In 2011, Dirk Nowitzki was the Western Conference MVP for the first time, and it was no surprise. The German 7-footer had been prolific since entering the league in 1998, and was always the first player anyone thought of when they thought about the Dallas Mavericks. But while everyone knew Nowitzki was good, few people knew just how good he was, until now. The reason is simple: no one ever bothered to look. Just about every other major sports team in the world has a dedicated coach for analyzing film and working with players on their weaknesses. The Mavs are one of the few that don’t.

Holger Geschwindner was the man responsible for creating many of the training regimens that helped turn Dirk Nowitzki into the superstar that he is today. His unconventional methods of training resulted in Dirk’s development into a 7 foot tall sharpshooter. But how did a guy from Germany develop such a unique and successful training method? It all started when Holger Geschwindner’s coaching philosophy was shaped by some of the most influential people in his life, which eventually led to the beginning of his coaching career.

There is a basketball academy in Würzburg where an elderly coach, Holger Geschwindner, teaches basketball with methods that seem to apply to everything but basketball.

The Institute for Applied Stupidity is a subtle reference to all opponents who did not believe in his unorthodox methods. Those methods were put to the test when Holger, 51, saw the tall, thin 16-year-old Dirk Nowitzki after a youth game in 1994. He offered to train Dirk, and Dirk accepted.
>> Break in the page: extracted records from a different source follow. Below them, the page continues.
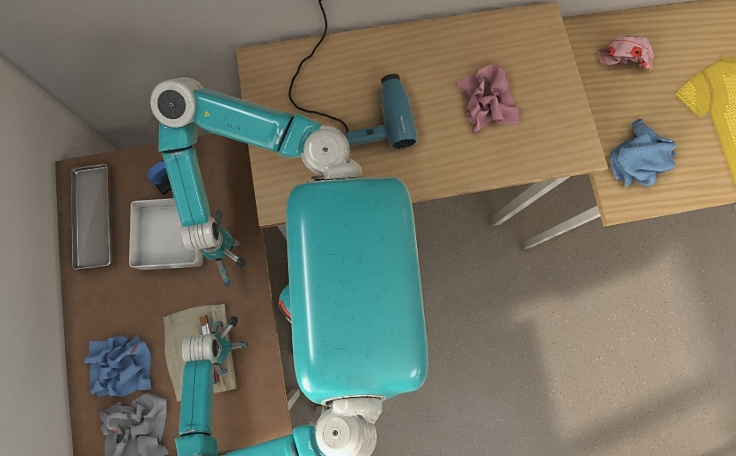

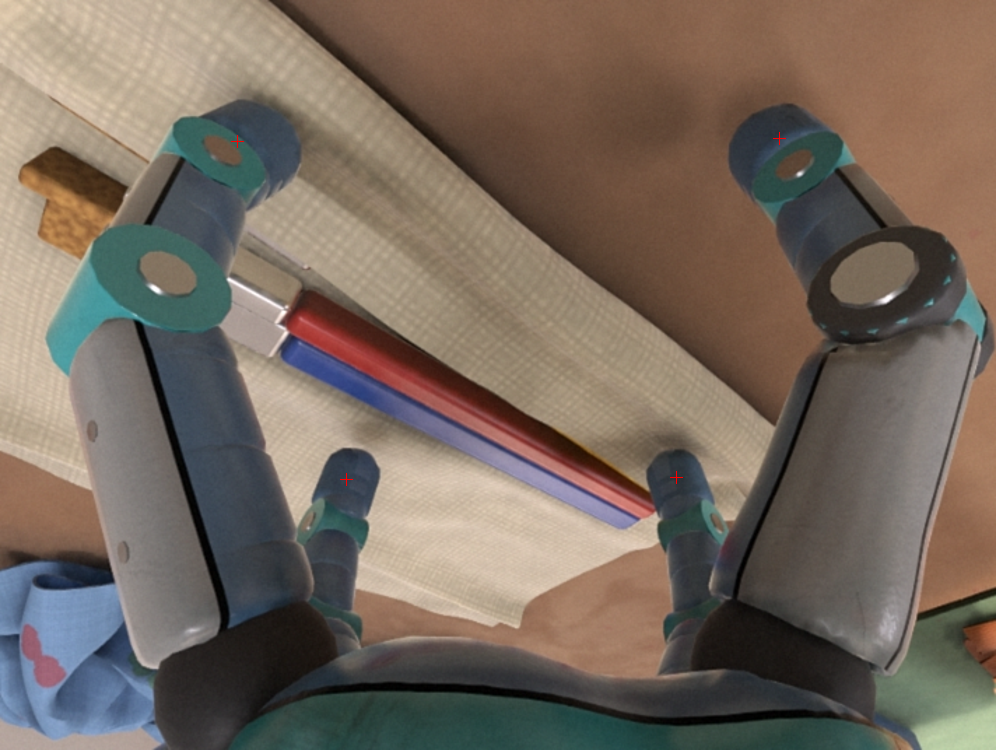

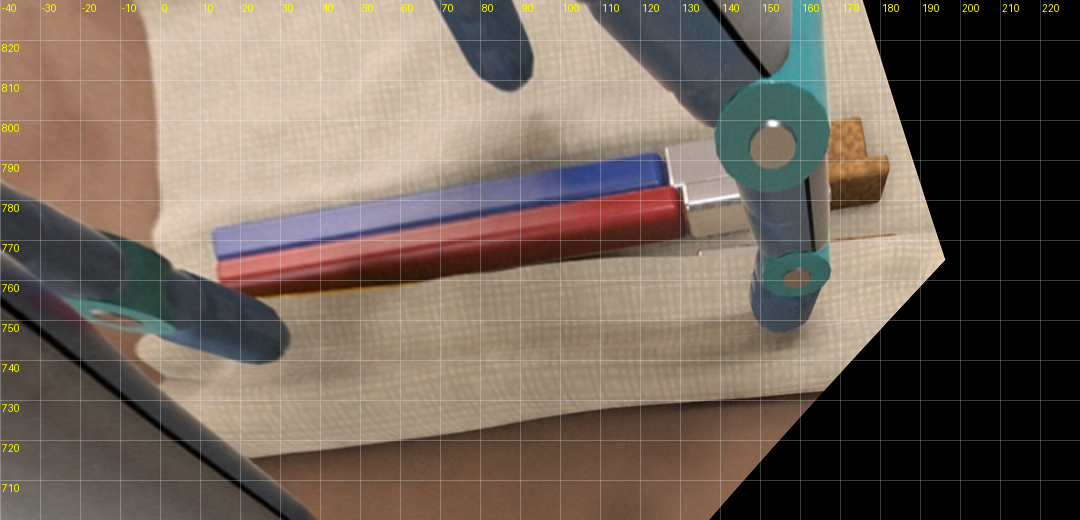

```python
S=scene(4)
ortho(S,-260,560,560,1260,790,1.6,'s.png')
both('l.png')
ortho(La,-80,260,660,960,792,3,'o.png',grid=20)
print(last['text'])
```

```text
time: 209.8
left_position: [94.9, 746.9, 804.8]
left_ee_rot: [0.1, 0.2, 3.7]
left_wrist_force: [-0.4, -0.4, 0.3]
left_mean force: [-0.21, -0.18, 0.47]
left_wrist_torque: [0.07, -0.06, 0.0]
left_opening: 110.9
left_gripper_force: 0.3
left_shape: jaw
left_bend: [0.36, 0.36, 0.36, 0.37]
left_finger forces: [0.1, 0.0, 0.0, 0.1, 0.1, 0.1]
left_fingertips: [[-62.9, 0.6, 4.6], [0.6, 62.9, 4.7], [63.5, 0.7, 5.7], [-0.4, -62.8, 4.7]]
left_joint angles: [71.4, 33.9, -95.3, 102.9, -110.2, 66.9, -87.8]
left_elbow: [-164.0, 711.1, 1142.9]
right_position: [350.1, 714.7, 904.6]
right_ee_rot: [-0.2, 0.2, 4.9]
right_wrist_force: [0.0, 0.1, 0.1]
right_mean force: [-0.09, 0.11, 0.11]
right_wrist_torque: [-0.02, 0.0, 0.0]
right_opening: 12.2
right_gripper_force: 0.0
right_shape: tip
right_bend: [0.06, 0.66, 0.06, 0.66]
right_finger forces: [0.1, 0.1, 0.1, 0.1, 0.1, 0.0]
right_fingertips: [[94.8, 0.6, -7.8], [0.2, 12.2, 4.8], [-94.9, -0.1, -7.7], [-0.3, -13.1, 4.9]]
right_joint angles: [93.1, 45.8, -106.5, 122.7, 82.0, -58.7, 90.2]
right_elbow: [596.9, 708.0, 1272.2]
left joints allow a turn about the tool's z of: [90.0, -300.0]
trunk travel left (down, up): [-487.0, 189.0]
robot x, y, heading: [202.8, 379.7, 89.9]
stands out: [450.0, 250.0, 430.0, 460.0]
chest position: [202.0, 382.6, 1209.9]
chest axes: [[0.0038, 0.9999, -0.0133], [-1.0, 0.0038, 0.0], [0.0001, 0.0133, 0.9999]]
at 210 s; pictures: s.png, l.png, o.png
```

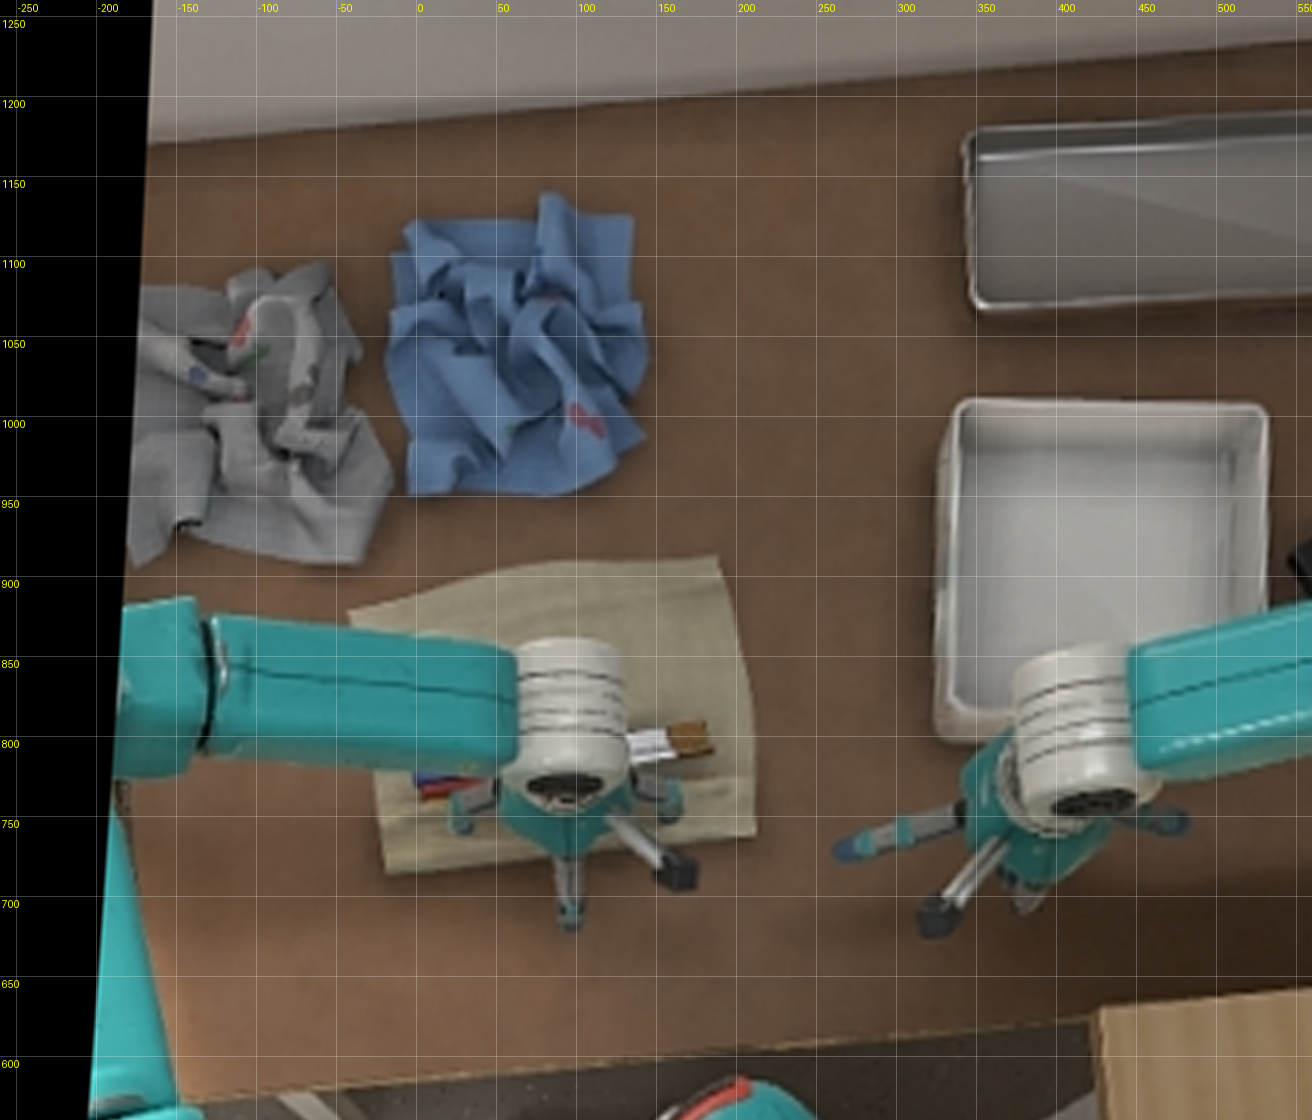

Holger Geschwindner: Basketball is an art

Holger had his own vision of basketball, he hated size and saw the sport as an art form, a dance where the best players were artistic and aggressive. There was only one thing that should have been a perfect pattern: Dirk’s jump shot.

Every part of the unique high throw that Dirk was known for throughout his career was custom made. Holger, who studied mathematics and physics, used Dirk’s physical data to calculate the optimal arc and release point for this throw. All that remained was to perfect the art, and what better way to learn than through art?

Holger’s unique coaching methods

One day Holger brought his friend who played the saxophone to practice with him. Dirk was busy with his dribble, and suddenly music filled the room. Without hesitation, Holger told Dirk to keep dribbling to the music his friend was playing. This sort of thing was common, and a big part of Holger’s coaching philosophy was to teach students to improvise and be an artist rather than a formulaic player.

Holger’s approach was to work on every aspect of Dirk’s game, both on and off the field, and this last game was perhaps the best demonstration of his unorthodox coaching genius.

In practice, Dirk shot off the foot, squat, lunge and after spin. A finger press followed, which Holger said was the best way to unload the shooter.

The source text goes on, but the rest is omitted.